The easy part is algebraic manipulation:
$$x - \left( {\sqrt 5 + \sqrt 6 } \right) = 0 \Rightarrow {x^2} = 5 + 6 + 2\sqrt {30} \Rightarrow {x^2} - 11 = 2\sqrt {30} \Rightarrow {x^4} - 22{x^2} + 1 = 0$$ Solutions to this equation are ${x_{1,2,3,4}} = \pm \sqrt 5 \pm \sqrt 6 $ and these are all candidates for the conjugates. However, not all of them are necessarily conjugates of ${\sqrt 5 + \sqrt 6 }$.
The hard part is proving that $p\left( x \right) = {x^4} - 22{x^2} + 1$ is the minimal polynomial of ${\sqrt 5 + \sqrt 6 }$ over $\mathbb{Q}$. Eisenstein criterion doesn't give irreducibility when taking $p\left( {x + a} \right)$.
Even though $p$ has no rational zeroes, that still doesn't mean that it is irreducible over $\mathbb{Q}$.
One method which I can think of would be to calculate each of 7 divisors of $p$ and show that they are not in $\mathbb{Q}\left[ X \right]$. However, that would be impractical in the next problem which has a polynomial of degree 31.

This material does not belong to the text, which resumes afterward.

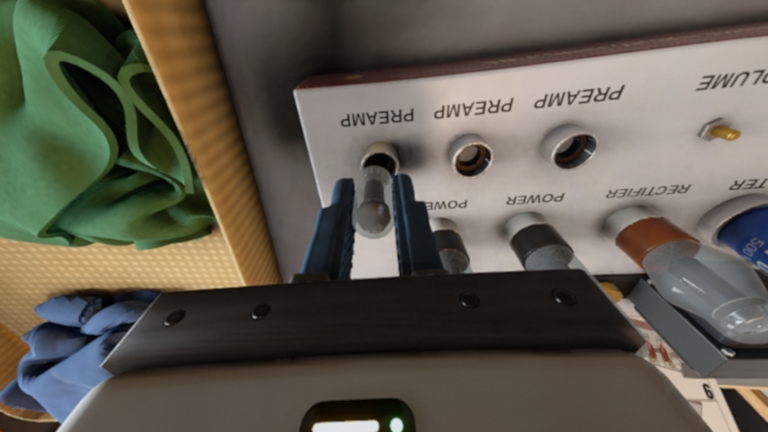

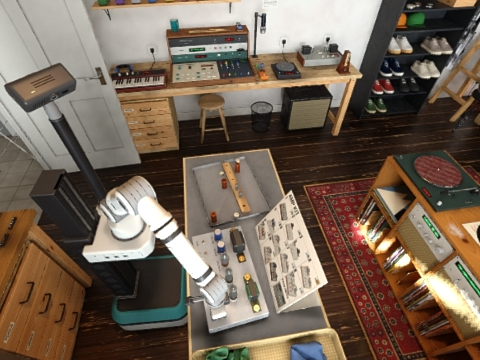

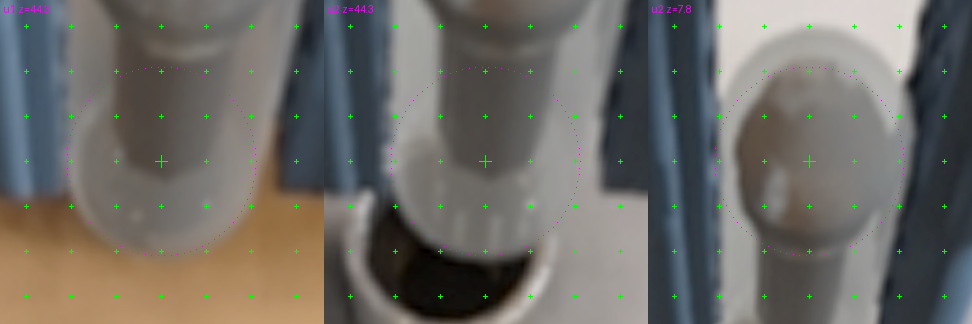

How to see that all the candidates are indeed the conjugates of ${\sqrt 5 + \sqrt 6 }$ ?
You can show by a direct calculation that $\mathbb{Q}(\sqrt{5}+\sqrt{6})=\mathbb{Q}(\sqrt{5},\sqrt{6})$. The latter is the splitting field of $(x^2-5)(x^2-6)$ over $\mathbb{Q}$, hence is a Galois extension of $\mathbb{Q}$. You need to show that this field has four automorphisms, which by the fundamental theorem is the same as showing it has degree $4$ as an extension of $\mathbb{Q}$. But $[\mathbb{Q}(\sqrt{5},\sqrt{6}):\mathbb{Q}]=[\mathbb{Q}(\sqrt{5},\sqrt{6}):\mathbb{Q}(\sqrt{5})]\cdot[\mathbb{Q}(\sqrt{5}):\mathbb{Q}]$, and it's not hard to see that both factors are $2$.